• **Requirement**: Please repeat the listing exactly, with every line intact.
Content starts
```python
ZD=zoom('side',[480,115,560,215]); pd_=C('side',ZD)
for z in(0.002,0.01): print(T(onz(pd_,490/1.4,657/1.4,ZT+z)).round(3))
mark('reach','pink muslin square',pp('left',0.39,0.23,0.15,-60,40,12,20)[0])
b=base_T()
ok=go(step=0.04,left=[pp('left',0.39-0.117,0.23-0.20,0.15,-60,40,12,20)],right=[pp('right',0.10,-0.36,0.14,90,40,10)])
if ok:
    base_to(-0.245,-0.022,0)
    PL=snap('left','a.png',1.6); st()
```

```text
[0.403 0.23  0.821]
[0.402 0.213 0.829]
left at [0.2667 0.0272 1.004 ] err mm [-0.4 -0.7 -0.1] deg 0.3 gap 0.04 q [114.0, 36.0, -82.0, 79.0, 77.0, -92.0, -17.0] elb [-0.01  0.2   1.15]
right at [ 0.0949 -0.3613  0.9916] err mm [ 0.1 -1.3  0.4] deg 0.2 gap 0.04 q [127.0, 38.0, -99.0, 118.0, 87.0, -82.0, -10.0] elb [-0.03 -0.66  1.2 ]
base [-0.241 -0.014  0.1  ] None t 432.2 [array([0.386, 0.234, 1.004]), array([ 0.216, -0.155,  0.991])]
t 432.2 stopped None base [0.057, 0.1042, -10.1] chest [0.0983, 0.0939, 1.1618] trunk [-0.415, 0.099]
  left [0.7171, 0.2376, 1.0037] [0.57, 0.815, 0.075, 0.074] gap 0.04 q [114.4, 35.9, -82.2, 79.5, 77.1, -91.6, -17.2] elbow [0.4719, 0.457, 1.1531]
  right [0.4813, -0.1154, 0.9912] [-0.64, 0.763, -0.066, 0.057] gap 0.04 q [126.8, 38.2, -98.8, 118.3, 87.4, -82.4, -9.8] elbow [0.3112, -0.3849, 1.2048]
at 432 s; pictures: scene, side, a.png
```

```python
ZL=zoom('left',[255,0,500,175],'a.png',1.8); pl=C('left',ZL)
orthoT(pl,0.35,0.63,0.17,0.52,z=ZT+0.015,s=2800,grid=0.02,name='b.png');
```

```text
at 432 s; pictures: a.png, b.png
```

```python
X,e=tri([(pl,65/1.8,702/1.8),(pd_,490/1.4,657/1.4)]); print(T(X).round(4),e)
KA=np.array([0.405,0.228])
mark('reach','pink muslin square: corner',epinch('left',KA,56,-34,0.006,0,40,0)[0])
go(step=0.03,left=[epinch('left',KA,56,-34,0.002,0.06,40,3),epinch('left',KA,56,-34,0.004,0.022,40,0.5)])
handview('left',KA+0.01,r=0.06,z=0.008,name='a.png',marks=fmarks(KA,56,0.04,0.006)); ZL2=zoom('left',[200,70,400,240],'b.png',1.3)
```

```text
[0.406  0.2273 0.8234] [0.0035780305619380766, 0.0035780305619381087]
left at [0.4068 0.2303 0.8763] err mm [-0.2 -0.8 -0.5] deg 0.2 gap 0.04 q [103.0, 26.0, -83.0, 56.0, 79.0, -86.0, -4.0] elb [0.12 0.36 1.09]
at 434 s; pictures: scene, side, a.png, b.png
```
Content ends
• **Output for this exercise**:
```python
ZD=zoom('side',[480,115,560,215]); pd_=C('side',ZD)
for z in(0.002,0.01): print(T(onz(pd_,490/1.4,657/1.4,ZT+z)).round(3))
mark('reach','pink muslin square',pp('left',0.39,0.23,0.15,-60,40,12,20)[0])
b=base_T()
ok=go(step=0.04,left=[pp('left',0.39-0.117,0.23-0.20,0.15,-60,40,12,20)],right=[pp('right',0.10,-0.36,0.14,90,40,10)])
if ok:
    base_to(-0.245,-0.022,0)
    PL=snap('left','a.png',1.6); st()
```

```text
[0.403 0.23  0.821]
[0.402 0.213 0.829]
left at [0.2667 0.0272 1.004 ] err mm [-0.4 -0.7 -0.1] deg 0.3 gap 0.04 q [114.0, 36.0, -82.0, 79.0, 77.0, -92.0, -17.0] elb [-0.01  0.2   1.15]
right at [ 0.0949 -0.3613  0.9916] err mm [ 0.1 -1.3  0.4] deg 0.2 gap 0.04 q [127.0, 38.0, -99.0, 118.0, 87.0, -82.0, -10.0] elb [-0.03 -0.66  1.2 ]
base [-0.241 -0.014  0.1  ] None t 432.2 [array([0.386, 0.234, 1.004]), array([ 0.216, -0.155,  0.991])]
t 432.2 stopped None base [0.057, 0.1042, -10.1] chest [0.0983, 0.0939, 1.1618] trunk [-0.415, 0.099]
  left [0.7171, 0.2376, 1.0037] [0.57, 0.815, 0.075, 0.074] gap 0.04 q [114.4, 35.9, -82.2, 79.5, 77.1, -91.6, -17.2] elbow [0.4719, 0.457, 1.1531]
  right [0.4813, -0.1154, 0.9912] [-0.64, 0.763, -0.066, 0.057] gap 0.04 q [126.8, 38.2, -98.8, 118.3, 87.4, -82.4, -9.8] elbow [0.3112, -0.3849, 1.2048]
at 432 s; pictures: scene, side, a.png
```

```python
ZL=zoom('left',[255,0,500,175],'a.png',1.8); pl=C('left',ZL)
orthoT(pl,0.35,0.63,0.17,0.52,z=ZT+0.015,s=2800,grid=0.02,name='b.png');
```

```text
at 432 s; pictures: a.png, b.png
```

```python
X,e=tri([(pl,65/1.8,702/1.8),(pd_,490/1.4,657/1.4)]); print(T(X).round(4),e)
KA=np.array([0.405,0.228])
mark('reach','pink muslin square: corner',epinch('left',KA,56,-34,0.006,0,40,0)[0])
go(step=0.03,left=[epinch('left',KA,56,-34,0.002,0.06,40,3),epinch('left',KA,56,-34,0.004,0.022,40,0.5)])
handview('left',KA+0.01,r=0.06,z=0.008,name='a.png',marks=fmarks(KA,56,0.04,0.006)); ZL2=zoom('left',[200,70,400,240],'b.png',1.3)
```

```text
[0.406  0.2273 0.8234] [0.0035780305619380766, 0.0035780305619381087]
left at [0.4068 0.2303 0.8763] err mm [-0.2 -0.8 -0.5] deg 0.2 gap 0.04 q [103.0, 26.0, -83.0, 56.0, 79.0, -86.0, -4.0] elb [0.12 0.36 1.09]
at 434 s; pictures: scene, side, a.png, b.png
```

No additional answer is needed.